Dancers: Zala Pezdir, Alice MacKenzie, William Säfström, Siriol Joyner, Mikko Hyvönen, Yari Stilo, Brina Dokl, Emelia Koberg
Readers: Karin Kindblom, Nadia Lovell, Ella Hillström
September 25
at 7pm Ý / William Nylind
at 8pm Unknown for talking bodies / Eeva Juutinen
September 26
at 7pm SHIFTS – Shifting roots of the Roles / Roula Samiotaki & Brina Dokl
at 8pm Ý / William Nylind
at 9.pm Love and hate / Marcus Doverud
September 27
at 7pm Spiritus / Lisen Pousette & Olivia Riviére
at 9pm Love and hate / Marcus Doverud
September 28
at 4pm Spiritus / Lisen Pousette & Olivia Riviére
Eftercenter
”Eftercenter” is a platform initiated by choreographers Sebastian Lingserius and Nefeli Oikonomou, which explores sustainable and alternative post-processes in dance. During the festival week, the artists’ Efterdokument (After Documents) will be exhibited: visual, textual and performative traces that have emerged from the project’s work with reflection, public reunions and post-documentation.

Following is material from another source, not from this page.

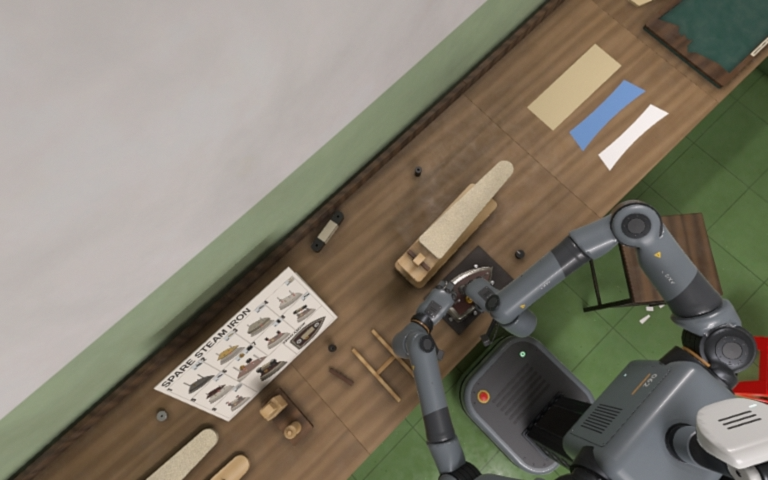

Participating artists: Rebecka Berchtold, Lisen Ellard, Nicole Neidert, Hugo Hedberg, Sybrig Dokter, Efva Lilja, Fredrik Quiñones, Carima Neusser, Adam Seid Tahir and Björn Elisson.

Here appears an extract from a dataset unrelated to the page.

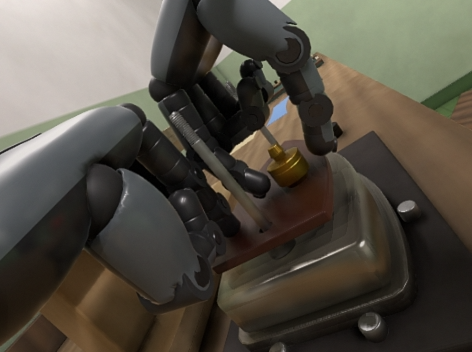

The project is carried out with the support of Kulturbryggan.
Producer Jonas Robin.Vernissage September 23 at 7 p.m.The exhibition is open throughout the festival.
Ý
/ William Nylind
September 23 at 7.30pm
September 25 september at 7pm
September 26 september at 8pm
Ý is the name William was given before he was adopted in Sweden. Ý is an autobiographical journey that touches on and processes memories, adoption, and reunion.
Dance and choreography: William Nylind
Sound and music: Ossian Nylind
Thanks to: Ji-Pyo Lim, Laruga Glaser, Petra Howard, and Anna Koch.
Photo: William Nylind
William Nylind (VN/SE)
is a Vietnamese/Swedish choreographer, teacher, and dancer. His artistry stems from a spectrum of emotions. He has a background in martial arts and yoga, and has worked with choreographers such as Thiago Granato, Femke Gyselinck, Petra Howard, Isabel Lewis, and Virpi Pahkinen.
Ossian Nylind (VN/SE)
is a Vietnamese/Swedish songwriter and instrumentalist. He has studied songwriting, piano, guitar, and violin at Kulturskolan, Rytmus Gymnasium, and Helsjöns Folk High School.
Bullshit Jobs: A Performance
/ Zala Pezdir
Dancers: Alice MacKenzie, William Säfström, Siriol Joyner, Mikko Hyvönen, Yari Stilo, Brina Dokl, Emelia Koberg
Readers: Karin Kindblom, Nadia Lovell, Ella Hillström
September 24 at 6pm–8.30pm
During the 2.5 hours that Bullshit Jobs: A Performance lasts, you can come and go as you please.
When working for the sake of working is a rewarded form of being, but making art for the sake of art isn´t, questions arise: What level of spiritual violence are we prepared to accept before imagining a different world? Can time be sold? Can values be valued? And could the field of improvised dance have something to contribute to the discussion?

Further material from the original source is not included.